The developments listed above are by no means comprehensive. For example, we also expect to see continued investment in allogeneic cell therapy and rapid growth in the Chinese cell and gene therapy pipeline. But they demonstrate clear advancements — from exploring new mechanisms to expanding to new diseases to accelerating in new geographies and setting critical precedents in the path to commercialization.
Continued global pricing pressure
Governments, payers and consumers continue to place pressure on drug prices across the globe.

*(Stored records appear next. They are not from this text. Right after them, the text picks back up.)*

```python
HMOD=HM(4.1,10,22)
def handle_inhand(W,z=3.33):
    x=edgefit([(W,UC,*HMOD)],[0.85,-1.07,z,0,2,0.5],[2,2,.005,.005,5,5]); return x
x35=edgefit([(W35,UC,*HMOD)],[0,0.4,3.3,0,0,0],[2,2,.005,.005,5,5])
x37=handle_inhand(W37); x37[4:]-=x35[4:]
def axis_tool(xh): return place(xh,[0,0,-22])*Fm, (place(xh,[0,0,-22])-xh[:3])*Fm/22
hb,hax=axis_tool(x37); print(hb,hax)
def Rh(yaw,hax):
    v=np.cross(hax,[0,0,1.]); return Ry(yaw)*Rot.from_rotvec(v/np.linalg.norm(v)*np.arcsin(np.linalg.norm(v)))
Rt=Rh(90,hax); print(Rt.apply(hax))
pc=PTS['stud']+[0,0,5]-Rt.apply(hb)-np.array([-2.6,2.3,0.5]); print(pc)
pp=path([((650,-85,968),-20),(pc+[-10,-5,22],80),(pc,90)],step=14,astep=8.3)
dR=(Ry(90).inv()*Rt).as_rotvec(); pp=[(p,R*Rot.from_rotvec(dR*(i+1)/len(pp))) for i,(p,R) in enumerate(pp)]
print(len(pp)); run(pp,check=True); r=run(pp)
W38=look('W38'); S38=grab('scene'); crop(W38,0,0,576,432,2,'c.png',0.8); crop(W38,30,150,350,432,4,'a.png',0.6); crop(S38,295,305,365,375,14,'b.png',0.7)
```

In the U.S., pharmacy benefit managers (PBMs) and payers are negotiating more significant discounts, with declining net prices since 2018 despite list price increases (see Figure 1). Payers also are continuing to restrict coverage of therapies they deem too expensive; the Centers for Medicare & Medicaid Services’ (CMS) recent proposed coverage restriction of Aduhelm to clinical trial patients is just one example. Pricing pressure may also come from new competitors within the industry. EQRx, the first of a potential wave of companies with disruptive “low-cost, me-too” strategies, intends to price its therapies 50%-70% lower than competitors’ pricing. It has assembled a pipeline of at least five clinical assets and has partnerships or memoranda of understanding (MOUs) with CVS Health, Geisinger, Blue Shield of California, BlueCross BlueShield of North Carolina, Horizon and NHS England. The timing of its first filings remains to be seen, as their current pivotal trial data for two lead assets is from Chinese studies and U.S.-based studies are planned to begin this year. Additionally, the biosimilar pipeline is accelerating and may soon provide increased competition to numerous blockbuster franchises.